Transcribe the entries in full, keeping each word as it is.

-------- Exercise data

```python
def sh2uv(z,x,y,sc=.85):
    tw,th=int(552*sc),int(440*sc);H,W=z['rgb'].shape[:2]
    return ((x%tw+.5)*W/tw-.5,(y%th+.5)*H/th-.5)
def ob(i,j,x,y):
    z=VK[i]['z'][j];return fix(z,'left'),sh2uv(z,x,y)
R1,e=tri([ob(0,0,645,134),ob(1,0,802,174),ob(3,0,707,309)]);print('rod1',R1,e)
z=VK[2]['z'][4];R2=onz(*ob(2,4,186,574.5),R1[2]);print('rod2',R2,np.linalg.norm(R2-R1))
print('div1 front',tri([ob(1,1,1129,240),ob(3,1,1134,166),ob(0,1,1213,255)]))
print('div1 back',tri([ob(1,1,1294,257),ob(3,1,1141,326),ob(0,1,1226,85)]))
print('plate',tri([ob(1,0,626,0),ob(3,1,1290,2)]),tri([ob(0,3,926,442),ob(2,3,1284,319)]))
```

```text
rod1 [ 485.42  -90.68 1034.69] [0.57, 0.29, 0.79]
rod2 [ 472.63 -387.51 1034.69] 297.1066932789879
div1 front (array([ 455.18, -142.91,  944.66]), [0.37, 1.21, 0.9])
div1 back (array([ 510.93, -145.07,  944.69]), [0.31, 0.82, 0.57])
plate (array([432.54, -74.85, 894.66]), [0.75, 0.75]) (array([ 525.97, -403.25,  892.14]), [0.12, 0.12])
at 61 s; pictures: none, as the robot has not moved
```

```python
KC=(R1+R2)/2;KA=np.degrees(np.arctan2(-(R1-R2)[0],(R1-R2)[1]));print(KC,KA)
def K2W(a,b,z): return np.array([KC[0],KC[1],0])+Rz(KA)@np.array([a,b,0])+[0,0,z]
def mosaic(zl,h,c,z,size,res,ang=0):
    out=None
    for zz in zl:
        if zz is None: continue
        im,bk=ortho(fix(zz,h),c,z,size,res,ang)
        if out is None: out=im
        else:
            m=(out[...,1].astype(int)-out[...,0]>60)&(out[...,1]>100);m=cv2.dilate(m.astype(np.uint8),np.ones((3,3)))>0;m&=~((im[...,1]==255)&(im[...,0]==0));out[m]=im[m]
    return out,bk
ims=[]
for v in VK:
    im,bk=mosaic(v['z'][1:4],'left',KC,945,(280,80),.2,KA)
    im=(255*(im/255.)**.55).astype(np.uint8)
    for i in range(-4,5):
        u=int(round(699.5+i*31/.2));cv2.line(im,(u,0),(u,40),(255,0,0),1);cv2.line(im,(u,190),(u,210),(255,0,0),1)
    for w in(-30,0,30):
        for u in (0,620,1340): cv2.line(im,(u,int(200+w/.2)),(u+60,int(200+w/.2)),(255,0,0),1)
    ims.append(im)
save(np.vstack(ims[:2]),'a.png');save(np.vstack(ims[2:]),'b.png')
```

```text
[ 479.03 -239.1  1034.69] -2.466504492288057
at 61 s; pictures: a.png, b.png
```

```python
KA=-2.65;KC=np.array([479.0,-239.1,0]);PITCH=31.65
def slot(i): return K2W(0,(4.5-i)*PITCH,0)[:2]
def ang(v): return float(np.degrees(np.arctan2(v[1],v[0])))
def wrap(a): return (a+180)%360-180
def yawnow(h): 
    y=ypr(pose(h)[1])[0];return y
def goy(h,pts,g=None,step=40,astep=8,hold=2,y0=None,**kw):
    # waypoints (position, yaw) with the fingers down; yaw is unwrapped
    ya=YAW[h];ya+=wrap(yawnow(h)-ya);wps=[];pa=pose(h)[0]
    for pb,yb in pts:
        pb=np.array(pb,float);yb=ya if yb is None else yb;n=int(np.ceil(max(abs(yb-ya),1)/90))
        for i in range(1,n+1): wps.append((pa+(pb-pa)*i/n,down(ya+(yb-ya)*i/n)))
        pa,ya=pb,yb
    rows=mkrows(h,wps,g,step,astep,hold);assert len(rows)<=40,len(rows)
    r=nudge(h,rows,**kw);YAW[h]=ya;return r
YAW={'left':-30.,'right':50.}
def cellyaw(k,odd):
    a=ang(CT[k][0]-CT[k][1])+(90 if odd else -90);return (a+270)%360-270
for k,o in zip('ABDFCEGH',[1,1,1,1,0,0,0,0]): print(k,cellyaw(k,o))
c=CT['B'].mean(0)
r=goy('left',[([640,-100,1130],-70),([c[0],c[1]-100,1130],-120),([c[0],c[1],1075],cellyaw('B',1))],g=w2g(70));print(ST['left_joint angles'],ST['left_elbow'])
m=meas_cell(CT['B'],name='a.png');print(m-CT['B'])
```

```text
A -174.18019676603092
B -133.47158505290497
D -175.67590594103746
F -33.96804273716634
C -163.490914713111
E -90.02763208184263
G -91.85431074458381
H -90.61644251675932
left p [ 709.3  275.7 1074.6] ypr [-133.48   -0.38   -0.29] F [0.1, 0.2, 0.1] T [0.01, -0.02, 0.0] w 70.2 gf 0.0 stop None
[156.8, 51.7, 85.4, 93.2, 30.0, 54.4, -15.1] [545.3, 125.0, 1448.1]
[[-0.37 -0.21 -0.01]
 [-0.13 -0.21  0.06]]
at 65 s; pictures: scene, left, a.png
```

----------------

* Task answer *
```python
def sh2uv(z,x,y,sc=.85):
    tw,th=int(552*sc),int(440*sc);H,W=z['rgb'].shape[:2]
    return ((x%tw+.5)*W/tw-.5,(y%th+.5)*H/th-.5)
def ob(i,j,x,y):
    z=VK[i]['z'][j];return fix(z,'left'),sh2uv(z,x,y)
R1,e=tri([ob(0,0,645,134),ob(1,0,802,174),ob(3,0,707,309)]);print('rod1',R1,e)
z=VK[2]['z'][4];R2=onz(*ob(2,4,186,574.5),R1[2]);print('rod2',R2,np.linalg.norm(R2-R1))
print('div1 front',tri([ob(1,1,1129,240),ob(3,1,1134,166),ob(0,1,1213,255)]))
print('div1 back',tri([ob(1,1,1294,257),ob(3,1,1141,326),ob(0,1,1226,85)]))
print('plate',tri([ob(1,0,626,0),ob(3,1,1290,2)]),tri([ob(0,3,926,442),ob(2,3,1284,319)]))
```

```text
rod1 [ 485.42  -90.68 1034.69] [0.57, 0.29, 0.79]
rod2 [ 472.63 -387.51 1034.69] 297.1066932789879
div1 front (array([ 455.18, -142.91,  944.66]), [0.37, 1.21, 0.9])
div1 back (array([ 510.93, -145.07,  944.69]), [0.31, 0.82, 0.57])
plate (array([432.54, -74.85, 894.66]), [0.75, 0.75]) (array([ 525.97, -403.25,  892.14]), [0.12, 0.12])
at 61 s; pictures: none, as the robot has not moved
```

```python
KC=(R1+R2)/2;KA=np.degrees(np.arctan2(-(R1-R2)[0],(R1-R2)[1]));print(KC,KA)
def K2W(a,b,z): return np.array([KC[0],KC[1],0])+Rz(KA)@np.array([a,b,0])+[0,0,z]
def mosaic(zl,h,c,z,size,res,ang=0):
    out=None
    for zz in zl:
        if zz is None: continue
        im,bk=ortho(fix(zz,h),c,z,size,res,ang)
        if out is None: out=im
        else:
            m=(out[...,1].astype(int)-out[...,0]>60)&(out[...,1]>100);m=cv2.dilate(m.astype(np.uint8),np.ones((3,3)))>0;m&=~((im[...,1]==255)&(im[...,0]==0));out[m]=im[m]
    return out,bk
ims=[]
for v in VK:
    im,bk=mosaic(v['z'][1:4],'left',KC,945,(280,80),.2,KA)
    im=(255*(im/255.)**.55).astype(np.uint8)
    for i in range(-4,5):
        u=int(round(699.5+i*31/.2));cv2.line(im,(u,0),(u,40),(255,0,0),1);cv2.line(im,(u,190),(u,210),(255,0,0),1)
    for w in(-30,0,30):
        for u in (0,620,1340): cv2.line(im,(u,int(200+w/.2)),(u+60,int(200+w/.2)),(255,0,0),1)
    ims.append(im)
save(np.vstack(ims[:2]),'a.png');save(np.vstack(ims[2:]),'b.png')
```

```text
[ 479.03 -239.1  1034.69] -2.466504492288057
at 61 s; pictures: a.png, b.png
```

```python
KA=-2.65;KC=np.array([479.0,-239.1,0]);PITCH=31.65
def slot(i): return K2W(0,(4.5-i)*PITCH,0)[:2]
def ang(v): return float(np.degrees(np.arctan2(v[1],v[0])))
def wrap(a): return (a+180)%360-180
def yawnow(h): 
    y=ypr(pose(h)[1])[0];return y
def goy(h,pts,g=None,step=40,astep=8,hold=2,y0=None,**kw):
    # waypoints (position, yaw) with the fingers down; yaw is unwrapped
    ya=YAW[h];ya+=wrap(yawnow(h)-ya);wps=[];pa=pose(h)[0]
    for pb,yb in pts:
        pb=np.array(pb,float);yb=ya if yb is None else yb;n=int(np.ceil(max(abs(yb-ya),1)/90))
        for i in range(1,n+1): wps.append((pa+(pb-pa)*i/n,down(ya+(yb-ya)*i/n)))
        pa,ya=pb,yb
    rows=mkrows(h,wps,g,step,astep,hold);assert len(rows)<=40,len(rows)
    r=nudge(h,rows,**kw);YAW[h]=ya;return r
YAW={'left':-30.,'right':50.}
def cellyaw(k,odd):
    a=ang(CT[k][0]-CT[k][1])+(90 if odd else -90);return (a+270)%360-270
for k,o in zip('ABDFCEGH',[1,1,1,1,0,0,0,0]): print(k,cellyaw(k,o))
c=CT['B'].mean(0)
r=goy('left',[([640,-100,1130],-70),([c[0],c[1]-100,1130],-120),([c[0],c[1],1075],cellyaw('B',1))],g=w2g(70));print(ST['left_joint angles'],ST['left_elbow'])
m=meas_cell(CT['B'],name='a.png');print(m-CT['B'])
```

```text
A -174.18019676603092
B -133.47158505290497
D -175.67590594103746
F -33.96804273716634
C -163.490914713111
E -90.02763208184263
G -91.85431074458381
H -90.61644251675932
left p [ 709.3  275.7 1074.6] ypr [-133.48   -0.38   -0.29] F [0.1, 0.2, 0.1] T [0.01, -0.02, 0.0] w 70.2 gf 0.0 stop None
[156.8, 51.7, 85.4, 93.2, 30.0, 54.4, -15.1] [545.3, 125.0, 1448.1]
[[-0.37 -0.21 -0.01]
 [-0.13 -0.21  0.06]]
at 65 s; pictures: scene, left, a.png
```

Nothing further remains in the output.